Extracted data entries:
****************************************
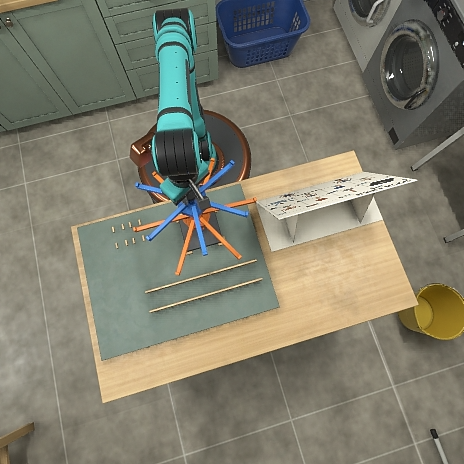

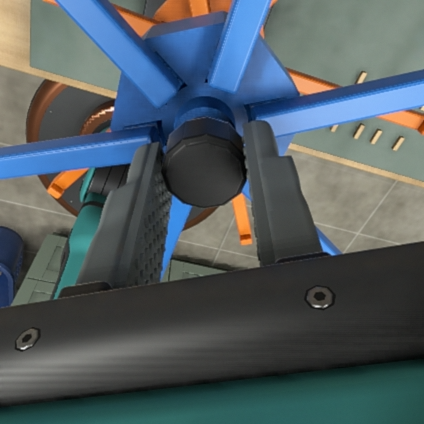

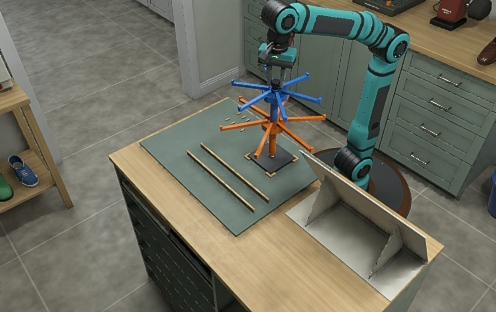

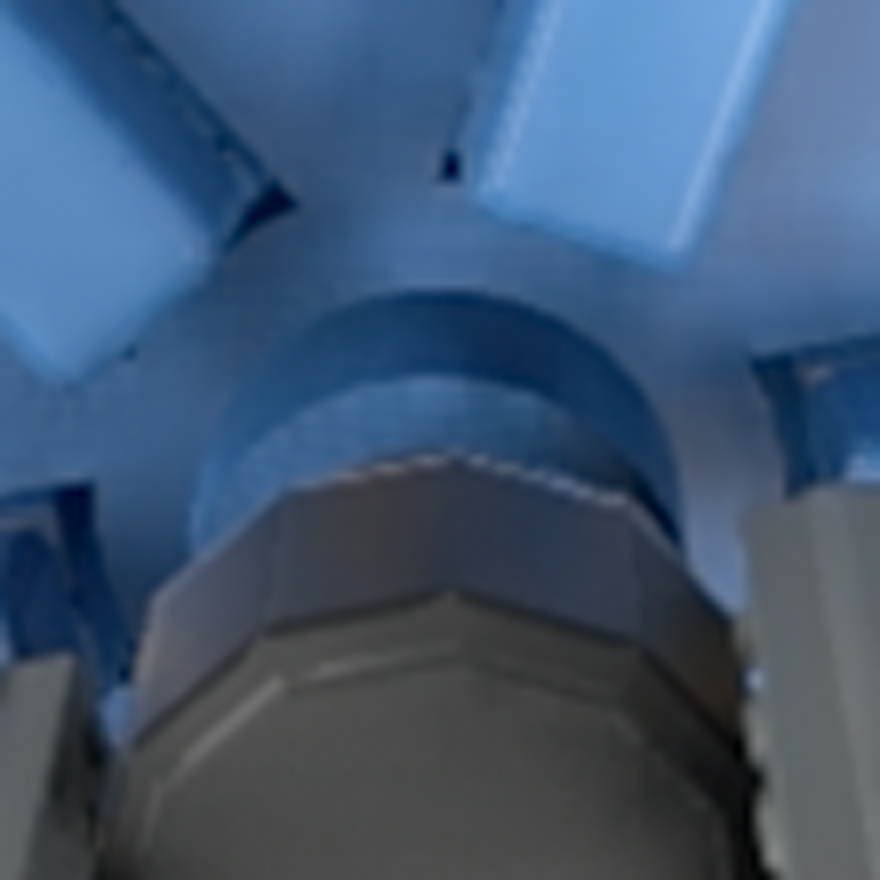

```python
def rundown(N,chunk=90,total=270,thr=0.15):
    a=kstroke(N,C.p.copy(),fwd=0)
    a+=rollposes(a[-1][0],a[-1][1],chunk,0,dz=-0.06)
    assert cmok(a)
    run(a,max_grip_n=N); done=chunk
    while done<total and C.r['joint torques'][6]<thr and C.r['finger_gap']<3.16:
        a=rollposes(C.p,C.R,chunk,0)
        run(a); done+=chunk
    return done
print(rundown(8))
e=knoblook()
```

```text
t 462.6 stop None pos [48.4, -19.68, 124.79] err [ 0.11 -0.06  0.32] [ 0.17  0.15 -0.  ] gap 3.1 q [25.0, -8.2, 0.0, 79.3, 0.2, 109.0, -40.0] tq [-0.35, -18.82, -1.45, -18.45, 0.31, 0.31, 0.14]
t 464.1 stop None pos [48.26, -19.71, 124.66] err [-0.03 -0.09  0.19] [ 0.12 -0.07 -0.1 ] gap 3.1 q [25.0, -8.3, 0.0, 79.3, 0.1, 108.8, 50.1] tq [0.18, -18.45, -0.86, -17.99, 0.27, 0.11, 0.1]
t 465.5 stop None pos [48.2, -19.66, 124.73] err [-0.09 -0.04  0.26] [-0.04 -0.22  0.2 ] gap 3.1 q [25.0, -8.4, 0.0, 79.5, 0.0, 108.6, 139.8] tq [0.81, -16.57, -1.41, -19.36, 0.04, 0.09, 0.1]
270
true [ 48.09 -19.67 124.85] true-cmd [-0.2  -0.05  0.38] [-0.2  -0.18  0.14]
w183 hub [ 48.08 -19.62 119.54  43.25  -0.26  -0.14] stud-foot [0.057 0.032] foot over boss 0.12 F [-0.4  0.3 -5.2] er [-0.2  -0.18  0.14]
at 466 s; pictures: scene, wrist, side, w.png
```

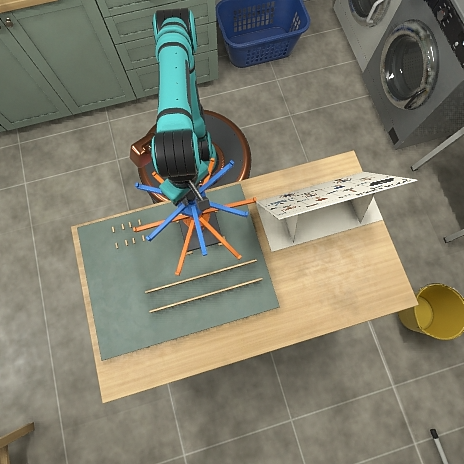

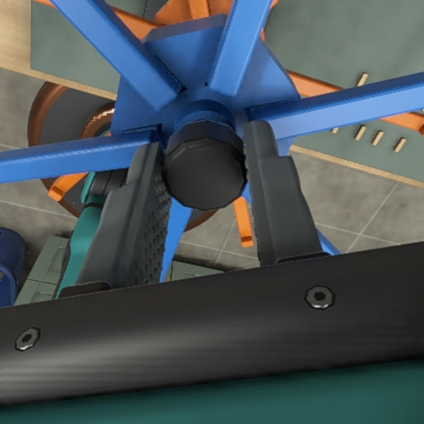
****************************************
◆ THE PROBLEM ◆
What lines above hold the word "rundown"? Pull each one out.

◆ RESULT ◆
def rundown(N,chunk=90,total=270,thr=0.15):
print(rundown(8))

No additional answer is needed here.